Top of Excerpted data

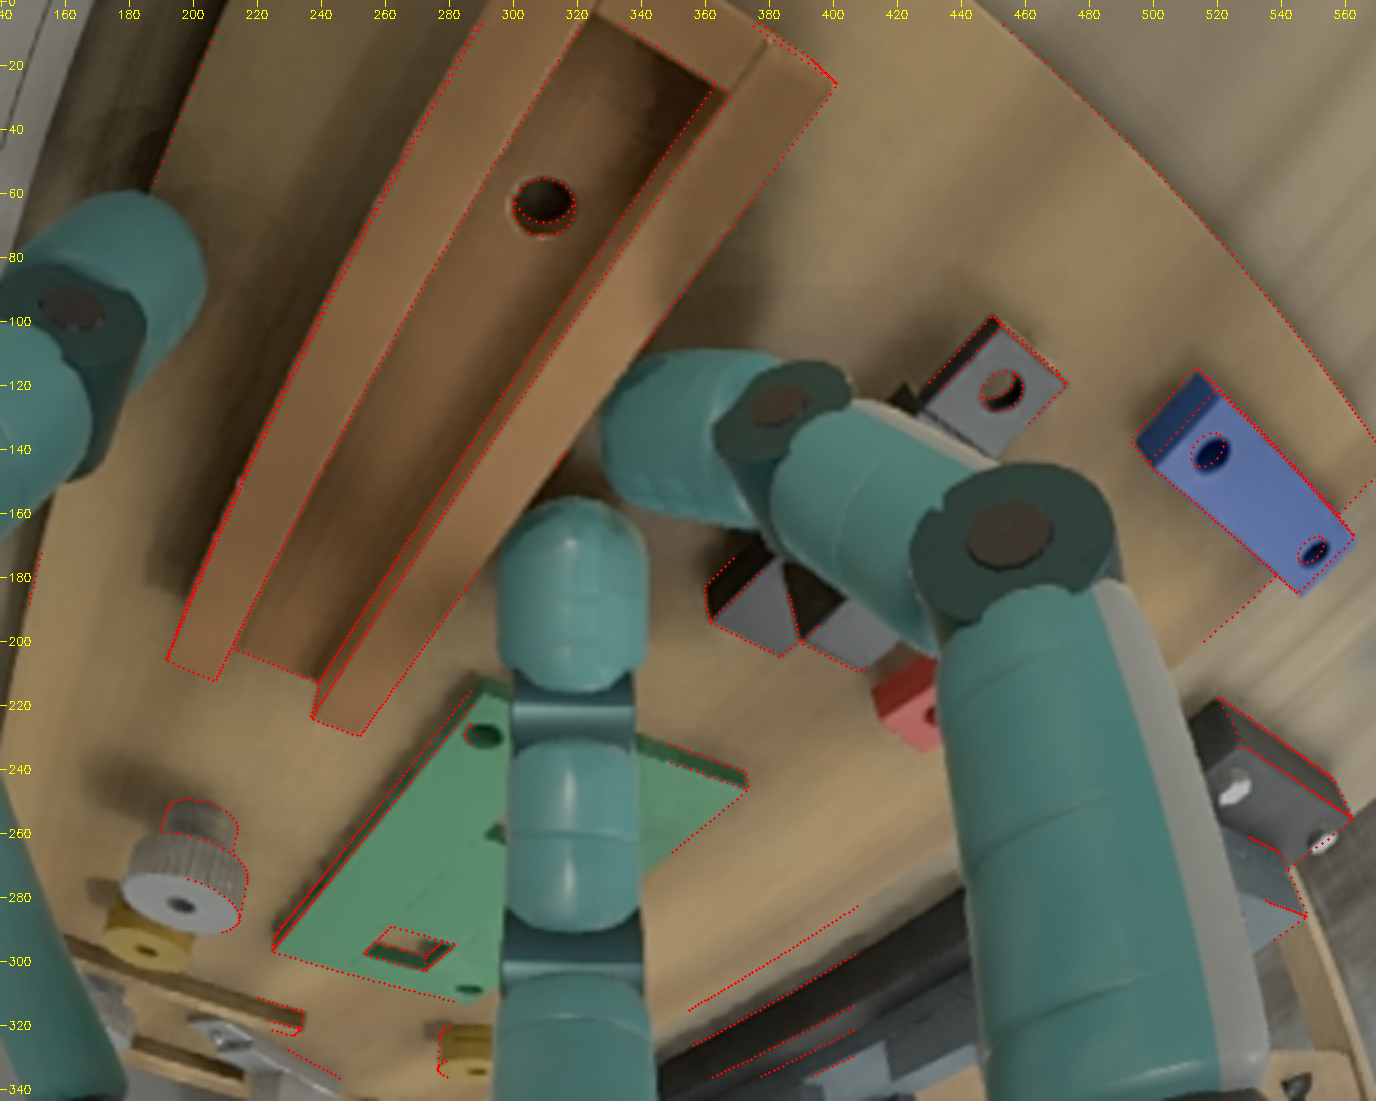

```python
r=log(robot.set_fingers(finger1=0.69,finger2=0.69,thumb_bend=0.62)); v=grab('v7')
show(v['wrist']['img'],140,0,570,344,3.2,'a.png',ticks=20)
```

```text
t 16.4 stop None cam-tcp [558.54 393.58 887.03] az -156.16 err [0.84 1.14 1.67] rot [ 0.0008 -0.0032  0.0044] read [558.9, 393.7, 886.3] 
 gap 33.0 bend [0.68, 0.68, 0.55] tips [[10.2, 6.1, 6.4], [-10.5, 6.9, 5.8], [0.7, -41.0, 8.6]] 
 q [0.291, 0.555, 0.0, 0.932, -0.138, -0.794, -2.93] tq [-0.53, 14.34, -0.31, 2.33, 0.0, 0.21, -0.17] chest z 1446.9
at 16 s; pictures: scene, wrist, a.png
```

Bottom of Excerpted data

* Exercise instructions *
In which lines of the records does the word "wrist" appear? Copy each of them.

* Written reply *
show(v['wrist']['img'],140,0,570,344,3.2,'a.png',ticks=20)
at 16 s; pictures: scene, wrist, a.png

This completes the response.